Dr Shankar Sridharan, chief clinical information officer (CCIO) at GOSH told Digital Health News what the benchmark meant.

“We want to provide the best paediatric care in the world and we need to be the most digitally advanced hospital in the world to achieve this,” he said.

“The aim was to harness technology and data to provide safer, smarter and kinder care.”

The achievement was the result of a huge amount of work across the organisation and a reflection of just how far the trust had come in a few years, he added.

Epic installation

The trust installed Epic’s EHR as part of a hospital wide and clinically led digital change programme in April 2019.

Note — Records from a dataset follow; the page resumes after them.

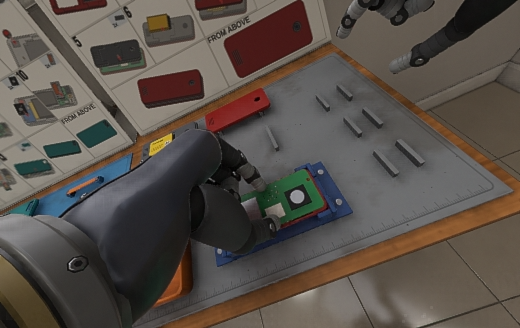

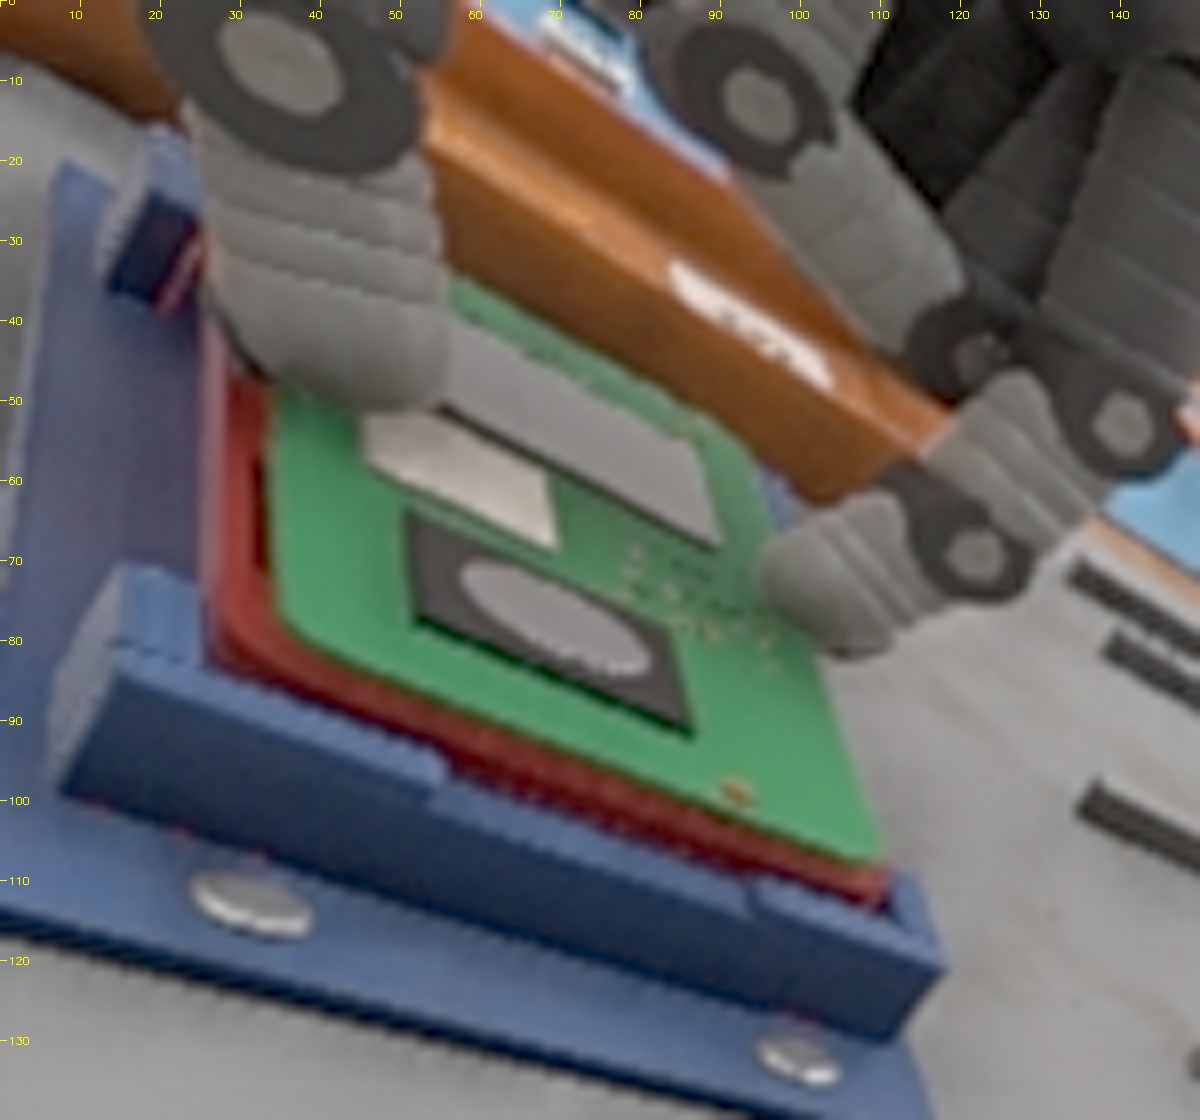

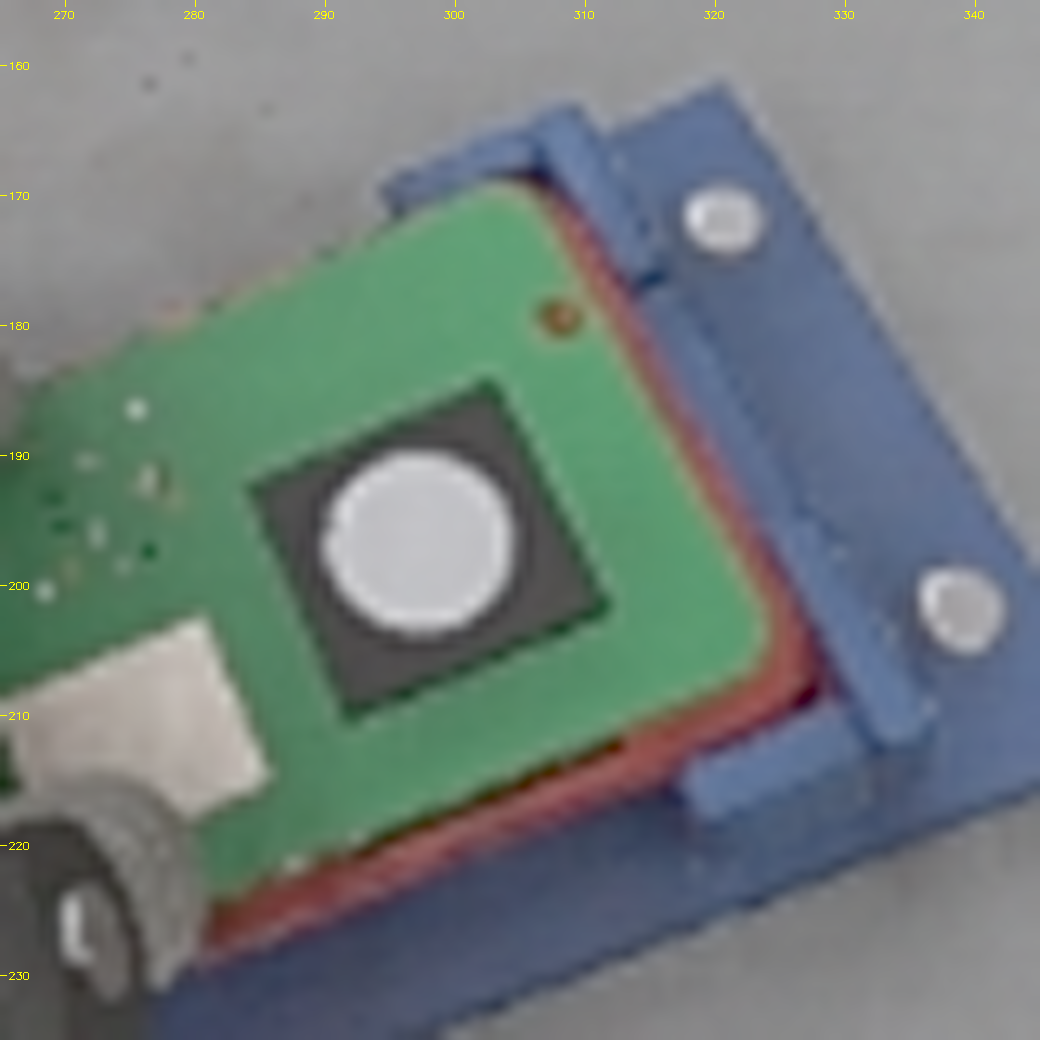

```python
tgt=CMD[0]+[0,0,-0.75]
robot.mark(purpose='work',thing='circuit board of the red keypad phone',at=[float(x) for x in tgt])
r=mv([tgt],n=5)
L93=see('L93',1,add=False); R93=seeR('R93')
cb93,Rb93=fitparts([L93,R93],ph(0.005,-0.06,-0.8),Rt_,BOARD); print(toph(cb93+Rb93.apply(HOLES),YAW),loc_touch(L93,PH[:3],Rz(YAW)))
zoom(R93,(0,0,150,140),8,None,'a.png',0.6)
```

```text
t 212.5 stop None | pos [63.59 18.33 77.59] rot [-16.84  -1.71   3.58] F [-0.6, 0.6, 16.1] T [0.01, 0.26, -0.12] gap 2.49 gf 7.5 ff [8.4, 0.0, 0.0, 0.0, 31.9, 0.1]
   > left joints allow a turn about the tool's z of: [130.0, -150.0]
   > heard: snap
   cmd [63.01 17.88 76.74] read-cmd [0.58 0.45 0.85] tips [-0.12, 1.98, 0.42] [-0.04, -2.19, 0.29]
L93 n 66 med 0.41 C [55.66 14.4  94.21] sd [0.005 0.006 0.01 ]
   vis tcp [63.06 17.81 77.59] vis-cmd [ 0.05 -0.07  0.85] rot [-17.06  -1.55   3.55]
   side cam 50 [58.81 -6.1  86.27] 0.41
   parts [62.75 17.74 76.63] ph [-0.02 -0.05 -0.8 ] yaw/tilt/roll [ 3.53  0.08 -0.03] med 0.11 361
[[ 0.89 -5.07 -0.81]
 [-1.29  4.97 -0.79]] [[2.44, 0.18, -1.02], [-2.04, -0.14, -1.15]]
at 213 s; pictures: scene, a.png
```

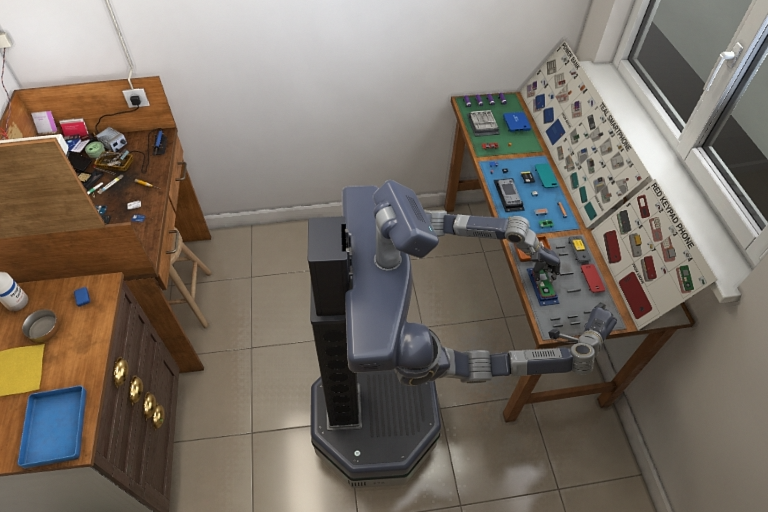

Dr Sridharan described the Epic programme and their analytics programme as transformational, affecting every interaction staff had with every patient with the platform underpinning the trust’s digital response to Covid-19.

“Every digital interaction was changed and staff have been trained to work better digitally,” he said.

“Three-years ago GOSH ranked in the bottom 10% of digital maturity in the NHS.

“The HIMSS award is a recognition of how much everyone at the trust has achieved in a very short space of time.”

Sarah Newcombe, chief nursing information officer (CNIO) at GOSH added that the digital transformation has become a key enabler for the nursing team.

“We always provided great care but had to often spend hours searching for records,” she said.

“The digital platform gives much greater visibility of patients and what is happening across the hospital.”

Looking ahead

Having achieved the international benchmark, the trust now aims to go much further still.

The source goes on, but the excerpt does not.